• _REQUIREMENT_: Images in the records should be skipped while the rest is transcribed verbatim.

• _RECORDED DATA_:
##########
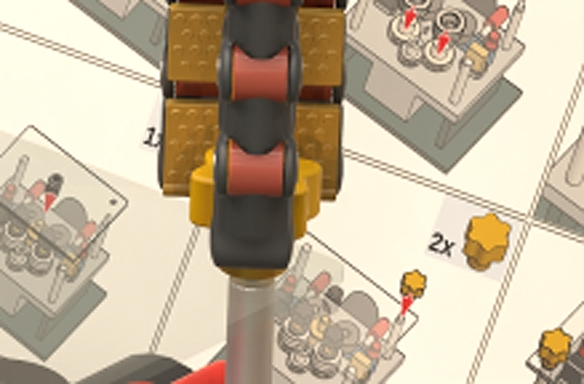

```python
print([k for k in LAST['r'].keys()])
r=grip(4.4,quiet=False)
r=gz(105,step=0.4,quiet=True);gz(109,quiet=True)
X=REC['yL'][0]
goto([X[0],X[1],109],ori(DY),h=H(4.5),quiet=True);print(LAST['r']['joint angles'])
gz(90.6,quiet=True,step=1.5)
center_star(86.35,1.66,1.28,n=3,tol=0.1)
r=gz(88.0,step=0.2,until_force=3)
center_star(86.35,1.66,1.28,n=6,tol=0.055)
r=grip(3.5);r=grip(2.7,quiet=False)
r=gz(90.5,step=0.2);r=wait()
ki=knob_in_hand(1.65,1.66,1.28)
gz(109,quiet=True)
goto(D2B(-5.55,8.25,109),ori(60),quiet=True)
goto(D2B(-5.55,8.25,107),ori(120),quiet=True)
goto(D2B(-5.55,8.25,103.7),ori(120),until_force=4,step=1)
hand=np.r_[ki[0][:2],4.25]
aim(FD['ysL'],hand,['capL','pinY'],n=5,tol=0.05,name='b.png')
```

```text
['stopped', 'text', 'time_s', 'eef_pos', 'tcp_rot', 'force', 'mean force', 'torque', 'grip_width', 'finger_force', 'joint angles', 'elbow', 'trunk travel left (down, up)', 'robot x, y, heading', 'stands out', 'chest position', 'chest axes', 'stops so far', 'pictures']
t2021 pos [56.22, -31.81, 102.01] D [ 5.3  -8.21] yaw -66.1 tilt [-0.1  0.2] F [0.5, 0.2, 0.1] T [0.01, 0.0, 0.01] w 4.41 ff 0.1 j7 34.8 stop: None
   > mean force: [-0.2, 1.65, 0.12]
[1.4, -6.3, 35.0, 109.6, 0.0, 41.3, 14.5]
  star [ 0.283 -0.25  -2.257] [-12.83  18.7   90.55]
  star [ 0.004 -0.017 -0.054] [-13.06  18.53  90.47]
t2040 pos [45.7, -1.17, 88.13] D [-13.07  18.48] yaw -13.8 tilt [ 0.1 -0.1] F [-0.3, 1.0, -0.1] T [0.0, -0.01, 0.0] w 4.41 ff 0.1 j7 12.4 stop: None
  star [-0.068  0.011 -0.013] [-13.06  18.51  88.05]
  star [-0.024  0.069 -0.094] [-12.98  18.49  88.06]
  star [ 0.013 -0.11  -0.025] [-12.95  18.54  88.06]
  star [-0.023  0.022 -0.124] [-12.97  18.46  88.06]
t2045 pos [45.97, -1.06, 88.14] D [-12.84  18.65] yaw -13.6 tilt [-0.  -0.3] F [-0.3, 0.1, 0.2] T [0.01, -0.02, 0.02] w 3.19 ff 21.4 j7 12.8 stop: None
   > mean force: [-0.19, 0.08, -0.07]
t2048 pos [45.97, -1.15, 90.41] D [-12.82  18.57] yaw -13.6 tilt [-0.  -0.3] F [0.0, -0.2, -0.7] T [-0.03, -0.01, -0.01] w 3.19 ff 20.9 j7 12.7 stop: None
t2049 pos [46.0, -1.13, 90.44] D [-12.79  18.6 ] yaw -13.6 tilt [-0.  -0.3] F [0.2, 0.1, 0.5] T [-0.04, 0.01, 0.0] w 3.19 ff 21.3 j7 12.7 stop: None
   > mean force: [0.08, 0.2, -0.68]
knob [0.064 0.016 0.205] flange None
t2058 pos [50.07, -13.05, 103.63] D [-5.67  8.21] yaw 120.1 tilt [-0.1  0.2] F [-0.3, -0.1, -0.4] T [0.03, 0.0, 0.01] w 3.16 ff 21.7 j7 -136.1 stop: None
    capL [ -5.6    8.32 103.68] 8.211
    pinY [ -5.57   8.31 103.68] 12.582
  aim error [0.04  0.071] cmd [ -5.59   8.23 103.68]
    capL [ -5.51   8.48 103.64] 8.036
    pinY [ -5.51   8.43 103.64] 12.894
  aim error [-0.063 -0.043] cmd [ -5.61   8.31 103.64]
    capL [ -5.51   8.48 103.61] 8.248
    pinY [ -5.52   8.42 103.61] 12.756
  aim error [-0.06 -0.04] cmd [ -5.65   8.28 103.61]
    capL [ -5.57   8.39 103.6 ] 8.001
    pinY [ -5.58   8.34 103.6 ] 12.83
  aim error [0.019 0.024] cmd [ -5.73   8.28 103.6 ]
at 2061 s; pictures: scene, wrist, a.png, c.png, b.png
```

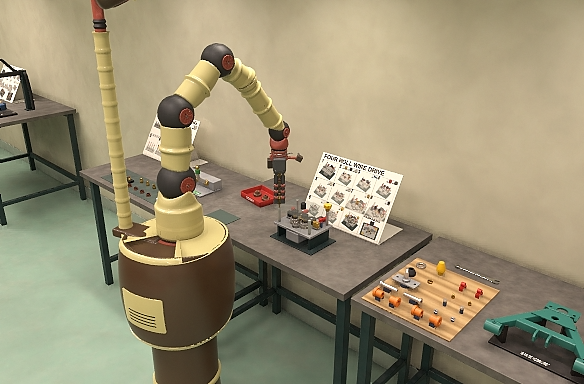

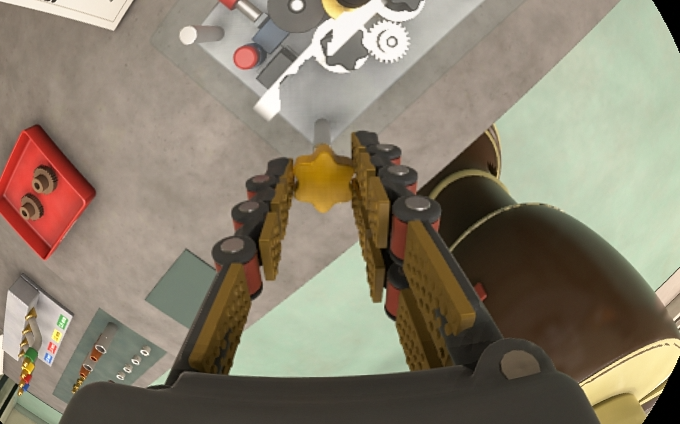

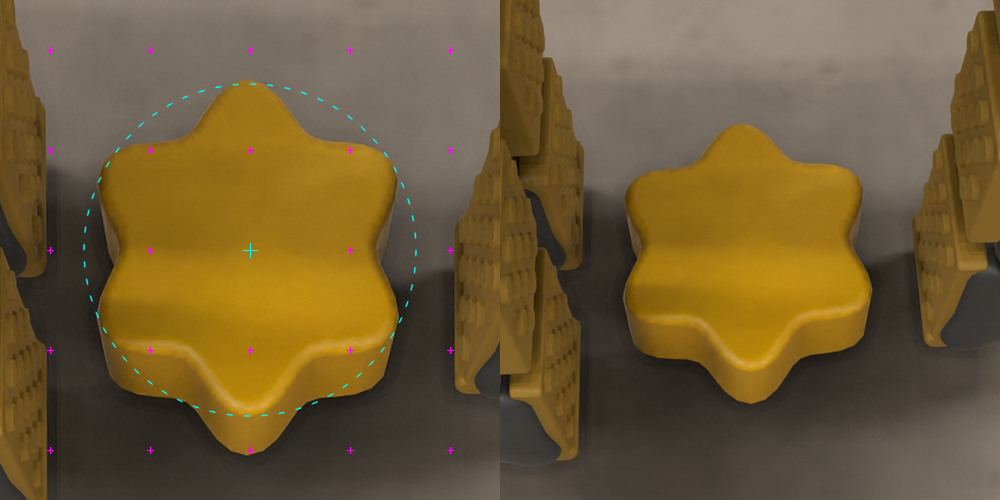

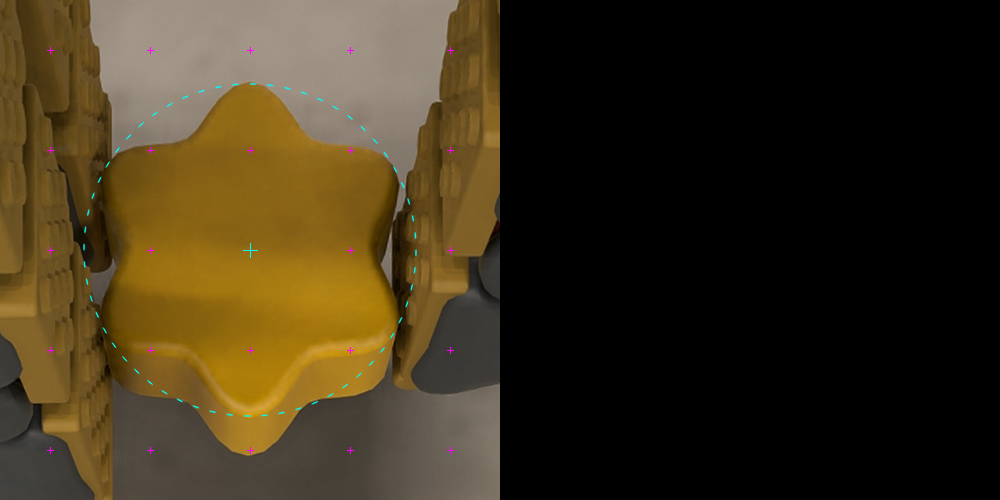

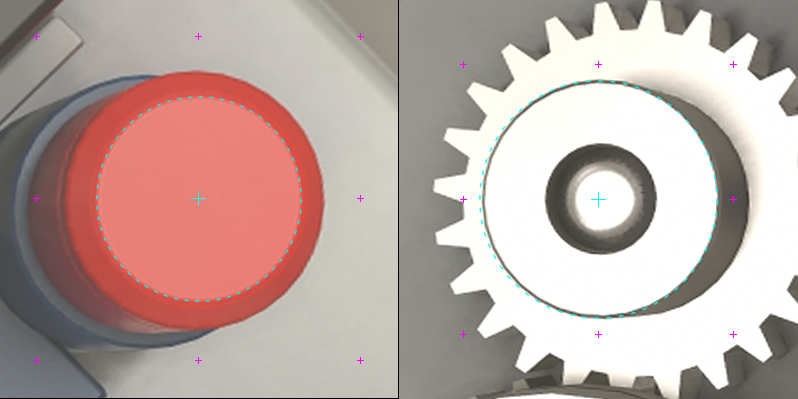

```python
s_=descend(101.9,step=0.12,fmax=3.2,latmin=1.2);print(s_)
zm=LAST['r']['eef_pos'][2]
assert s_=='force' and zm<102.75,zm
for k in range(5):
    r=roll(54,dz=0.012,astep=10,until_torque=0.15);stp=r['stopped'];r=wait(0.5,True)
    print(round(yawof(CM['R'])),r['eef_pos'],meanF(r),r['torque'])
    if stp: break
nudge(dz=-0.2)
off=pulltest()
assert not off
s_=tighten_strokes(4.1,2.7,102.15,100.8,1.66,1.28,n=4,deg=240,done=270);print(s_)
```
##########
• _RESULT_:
```python
print([k for k in LAST['r'].keys()])
r=grip(4.4,quiet=False)
r=gz(105,step=0.4,quiet=True);gz(109,quiet=True)
X=REC['yL'][0]
goto([X[0],X[1],109],ori(DY),h=H(4.5),quiet=True);print(LAST['r']['joint angles'])
gz(90.6,quiet=True,step=1.5)
center_star(86.35,1.66,1.28,n=3,tol=0.1)
r=gz(88.0,step=0.2,until_force=3)
center_star(86.35,1.66,1.28,n=6,tol=0.055)
r=grip(3.5);r=grip(2.7,quiet=False)
r=gz(90.5,step=0.2);r=wait()
ki=knob_in_hand(1.65,1.66,1.28)
gz(109,quiet=True)
goto(D2B(-5.55,8.25,109),ori(60),quiet=True)
goto(D2B(-5.55,8.25,107),ori(120),quiet=True)
goto(D2B(-5.55,8.25,103.7),ori(120),until_force=4,step=1)
hand=np.r_[ki[0][:2],4.25]
aim(FD['ysL'],hand,['capL','pinY'],n=5,tol=0.05,name='b.png')
```

```text
['stopped', 'text', 'time_s', 'eef_pos', 'tcp_rot', 'force', 'mean force', 'torque', 'grip_width', 'finger_force', 'joint angles', 'elbow', 'trunk travel left (down, up)', 'robot x, y, heading', 'stands out', 'chest position', 'chest axes', 'stops so far', 'pictures']
t2021 pos [56.22, -31.81, 102.01] D [ 5.3  -8.21] yaw -66.1 tilt [-0.1  0.2] F [0.5, 0.2, 0.1] T [0.01, 0.0, 0.01] w 4.41 ff 0.1 j7 34.8 stop: None
   > mean force: [-0.2, 1.65, 0.12]
[1.4, -6.3, 35.0, 109.6, 0.0, 41.3, 14.5]
  star [ 0.283 -0.25  -2.257] [-12.83  18.7   90.55]
  star [ 0.004 -0.017 -0.054] [-13.06  18.53  90.47]
t2040 pos [45.7, -1.17, 88.13] D [-13.07  18.48] yaw -13.8 tilt [ 0.1 -0.1] F [-0.3, 1.0, -0.1] T [0.0, -0.01, 0.0] w 4.41 ff 0.1 j7 12.4 stop: None
  star [-0.068  0.011 -0.013] [-13.06  18.51  88.05]
  star [-0.024  0.069 -0.094] [-12.98  18.49  88.06]
  star [ 0.013 -0.11  -0.025] [-12.95  18.54  88.06]
  star [-0.023  0.022 -0.124] [-12.97  18.46  88.06]
t2045 pos [45.97, -1.06, 88.14] D [-12.84  18.65] yaw -13.6 tilt [-0.  -0.3] F [-0.3, 0.1, 0.2] T [0.01, -0.02, 0.02] w 3.19 ff 21.4 j7 12.8 stop: None
   > mean force: [-0.19, 0.08, -0.07]
t2048 pos [45.97, -1.15, 90.41] D [-12.82  18.57] yaw -13.6 tilt [-0.  -0.3] F [0.0, -0.2, -0.7] T [-0.03, -0.01, -0.01] w 3.19 ff 20.9 j7 12.7 stop: None
t2049 pos [46.0, -1.13, 90.44] D [-12.79  18.6 ] yaw -13.6 tilt [-0.  -0.3] F [0.2, 0.1, 0.5] T [-0.04, 0.01, 0.0] w 3.19 ff 21.3 j7 12.7 stop: None
   > mean force: [0.08, 0.2, -0.68]
knob [0.064 0.016 0.205] flange None
t2058 pos [50.07, -13.05, 103.63] D [-5.67  8.21] yaw 120.1 tilt [-0.1  0.2] F [-0.3, -0.1, -0.4] T [0.03, 0.0, 0.01] w 3.16 ff 21.7 j7 -136.1 stop: None
    capL [ -5.6    8.32 103.68] 8.211
    pinY [ -5.57   8.31 103.68] 12.582
  aim error [0.04  0.071] cmd [ -5.59   8.23 103.68]
    capL [ -5.51   8.48 103.64] 8.036
    pinY [ -5.51   8.43 103.64] 12.894
  aim error [-0.063 -0.043] cmd [ -5.61   8.31 103.64]
    capL [ -5.51   8.48 103.61] 8.248
    pinY [ -5.52   8.42 103.61] 12.756
  aim error [-0.06 -0.04] cmd [ -5.65   8.28 103.61]
    capL [ -5.57   8.39 103.6 ] 8.001
    pinY [ -5.58   8.34 103.6 ] 12.83
  aim error [0.019 0.024] cmd [ -5.73   8.28 103.6 ]
at 2061 s; pictures: scene, wrist, a.png, c.png, b.png
```






```python
s_=descend(101.9,step=0.12,fmax=3.2,latmin=1.2);print(s_)
zm=LAST['r']['eef_pos'][2]
assert s_=='force' and zm<102.75,zm
for k in range(5):
    r=roll(54,dz=0.012,astep=10,until_torque=0.15);stp=r['stopped'];r=wait(0.5,True)
    print(round(yawof(CM['R'])),r['eef_pos'],meanF(r),r['torque'])
    if stp: break
nudge(dz=-0.2)
off=pulltest()
assert not off
s_=tighten_strokes(4.1,2.7,102.15,100.8,1.66,1.28,n=4,deg=240,done=270);print(s_)
```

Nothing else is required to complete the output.